Saat itu aku diberi mas kawin Rp 99.000 $ 12. Awalnya yang kutahu angka itu hanya sekadar tanggal pernikahan agar mudah untuk diingat. Dan lelaki yang sekarang menjadi suamiku itu pun tidak mau menjawab arti di balik itu semua. Dia hanya bilang suatu saat aku pasti mengerti. Dan perjalanan cinta kami yang sudah memasuki tahun keenam ini akhirnya membuat aku mengerti bahwa mas kawin itu bukan hanya sekadar kewajiban.

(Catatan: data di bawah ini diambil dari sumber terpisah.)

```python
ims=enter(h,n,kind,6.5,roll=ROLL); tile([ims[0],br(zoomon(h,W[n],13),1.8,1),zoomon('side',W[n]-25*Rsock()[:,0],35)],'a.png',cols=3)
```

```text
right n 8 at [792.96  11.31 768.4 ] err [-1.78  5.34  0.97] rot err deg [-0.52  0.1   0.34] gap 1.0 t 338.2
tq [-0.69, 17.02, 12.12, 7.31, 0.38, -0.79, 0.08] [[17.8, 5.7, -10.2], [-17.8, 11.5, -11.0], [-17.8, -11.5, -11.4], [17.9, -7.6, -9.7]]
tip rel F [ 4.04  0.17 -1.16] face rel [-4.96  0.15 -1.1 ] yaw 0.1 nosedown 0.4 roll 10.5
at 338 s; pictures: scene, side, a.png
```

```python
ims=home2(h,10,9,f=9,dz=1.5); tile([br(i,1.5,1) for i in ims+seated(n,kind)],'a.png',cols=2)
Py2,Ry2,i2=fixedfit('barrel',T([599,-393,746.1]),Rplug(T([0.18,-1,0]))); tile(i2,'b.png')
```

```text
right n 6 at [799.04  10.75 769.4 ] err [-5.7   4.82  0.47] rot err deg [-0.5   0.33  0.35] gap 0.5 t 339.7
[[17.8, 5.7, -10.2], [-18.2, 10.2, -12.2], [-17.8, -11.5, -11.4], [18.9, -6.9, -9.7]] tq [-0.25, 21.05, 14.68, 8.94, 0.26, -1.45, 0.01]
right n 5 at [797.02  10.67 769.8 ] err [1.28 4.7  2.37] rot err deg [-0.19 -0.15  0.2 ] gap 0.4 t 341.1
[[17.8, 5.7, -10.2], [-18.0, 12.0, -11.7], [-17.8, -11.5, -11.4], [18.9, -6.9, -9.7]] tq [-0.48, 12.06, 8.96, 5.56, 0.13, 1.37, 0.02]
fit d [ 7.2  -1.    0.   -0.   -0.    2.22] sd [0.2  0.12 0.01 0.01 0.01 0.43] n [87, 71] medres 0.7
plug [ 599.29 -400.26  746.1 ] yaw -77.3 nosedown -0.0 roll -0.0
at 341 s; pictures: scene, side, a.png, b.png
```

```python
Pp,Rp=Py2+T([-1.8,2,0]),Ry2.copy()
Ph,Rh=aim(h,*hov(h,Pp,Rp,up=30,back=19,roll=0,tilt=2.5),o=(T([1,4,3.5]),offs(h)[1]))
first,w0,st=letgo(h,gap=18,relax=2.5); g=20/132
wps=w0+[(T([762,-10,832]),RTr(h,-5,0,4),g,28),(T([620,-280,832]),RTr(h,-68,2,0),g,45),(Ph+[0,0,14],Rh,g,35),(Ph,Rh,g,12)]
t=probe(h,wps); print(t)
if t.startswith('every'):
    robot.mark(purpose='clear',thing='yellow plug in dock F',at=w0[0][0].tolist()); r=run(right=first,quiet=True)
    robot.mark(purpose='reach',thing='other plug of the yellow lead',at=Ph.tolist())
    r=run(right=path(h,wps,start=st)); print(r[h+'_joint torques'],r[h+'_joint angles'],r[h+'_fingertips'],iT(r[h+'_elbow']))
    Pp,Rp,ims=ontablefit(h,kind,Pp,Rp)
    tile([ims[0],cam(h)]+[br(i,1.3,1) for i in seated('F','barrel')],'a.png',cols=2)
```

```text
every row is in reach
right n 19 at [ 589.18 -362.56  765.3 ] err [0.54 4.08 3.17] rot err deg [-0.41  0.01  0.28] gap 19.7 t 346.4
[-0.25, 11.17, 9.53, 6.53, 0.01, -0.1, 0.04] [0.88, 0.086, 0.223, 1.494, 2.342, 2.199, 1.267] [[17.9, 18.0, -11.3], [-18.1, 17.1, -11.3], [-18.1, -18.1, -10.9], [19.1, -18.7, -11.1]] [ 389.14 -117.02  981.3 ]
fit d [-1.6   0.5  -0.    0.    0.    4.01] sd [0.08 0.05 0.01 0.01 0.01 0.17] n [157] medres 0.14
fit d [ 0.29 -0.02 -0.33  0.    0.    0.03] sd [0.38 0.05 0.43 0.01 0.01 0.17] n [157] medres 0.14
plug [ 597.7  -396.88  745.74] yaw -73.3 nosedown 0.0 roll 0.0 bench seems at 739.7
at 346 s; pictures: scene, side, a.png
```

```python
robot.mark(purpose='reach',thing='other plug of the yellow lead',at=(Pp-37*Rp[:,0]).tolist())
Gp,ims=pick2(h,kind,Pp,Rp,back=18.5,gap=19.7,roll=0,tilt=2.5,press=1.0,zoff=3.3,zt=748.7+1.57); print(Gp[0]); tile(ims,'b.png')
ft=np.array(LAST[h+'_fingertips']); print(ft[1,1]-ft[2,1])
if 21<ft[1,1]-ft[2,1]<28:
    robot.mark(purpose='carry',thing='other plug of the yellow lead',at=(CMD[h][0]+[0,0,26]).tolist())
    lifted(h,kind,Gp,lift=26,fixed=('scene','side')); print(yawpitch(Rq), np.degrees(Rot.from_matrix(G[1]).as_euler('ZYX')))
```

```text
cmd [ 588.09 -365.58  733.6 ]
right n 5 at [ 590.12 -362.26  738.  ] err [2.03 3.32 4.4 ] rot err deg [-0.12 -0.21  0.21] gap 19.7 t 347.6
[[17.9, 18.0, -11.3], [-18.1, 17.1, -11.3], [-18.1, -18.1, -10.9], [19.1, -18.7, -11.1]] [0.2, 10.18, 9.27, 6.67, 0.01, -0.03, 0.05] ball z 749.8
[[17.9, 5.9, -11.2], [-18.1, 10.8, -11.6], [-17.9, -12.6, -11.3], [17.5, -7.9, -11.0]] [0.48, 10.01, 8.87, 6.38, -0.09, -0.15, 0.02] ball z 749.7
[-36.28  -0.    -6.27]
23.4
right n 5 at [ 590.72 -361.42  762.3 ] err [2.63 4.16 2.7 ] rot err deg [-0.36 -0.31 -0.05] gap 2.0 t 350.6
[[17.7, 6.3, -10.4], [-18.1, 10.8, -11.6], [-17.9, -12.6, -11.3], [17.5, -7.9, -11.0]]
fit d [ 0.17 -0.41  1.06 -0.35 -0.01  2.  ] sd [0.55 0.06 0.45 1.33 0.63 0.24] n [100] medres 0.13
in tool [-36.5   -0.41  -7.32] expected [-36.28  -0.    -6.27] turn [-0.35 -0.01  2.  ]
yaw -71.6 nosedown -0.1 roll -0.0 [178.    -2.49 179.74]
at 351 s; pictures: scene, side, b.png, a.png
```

Aku memaknai angka 9 sebagai angka tertinggi di mana cinta dan kasih sayang kami akan terus meninggi meski banyak badai yang menerpa. Dan makna uang dolar itu sebagai tanda bahwa betapa mahalnya cinta kami yang selama ini selalu kami perjuangkan dengan susah payah. Kenyataannya, mungkin aku tidak merasakan repotnya mengurus pernikahan di pihakku. Tapi perjalanan meraih pernikahan saat aku mendampingi suamiku berjuang inilah yang akhirnya membuatku mengerti bahwa pernikahan bukan sekadar pernikahan tapi sesuatu yang harus dipertahankan sampai kami menua dan berakhir hidup kami.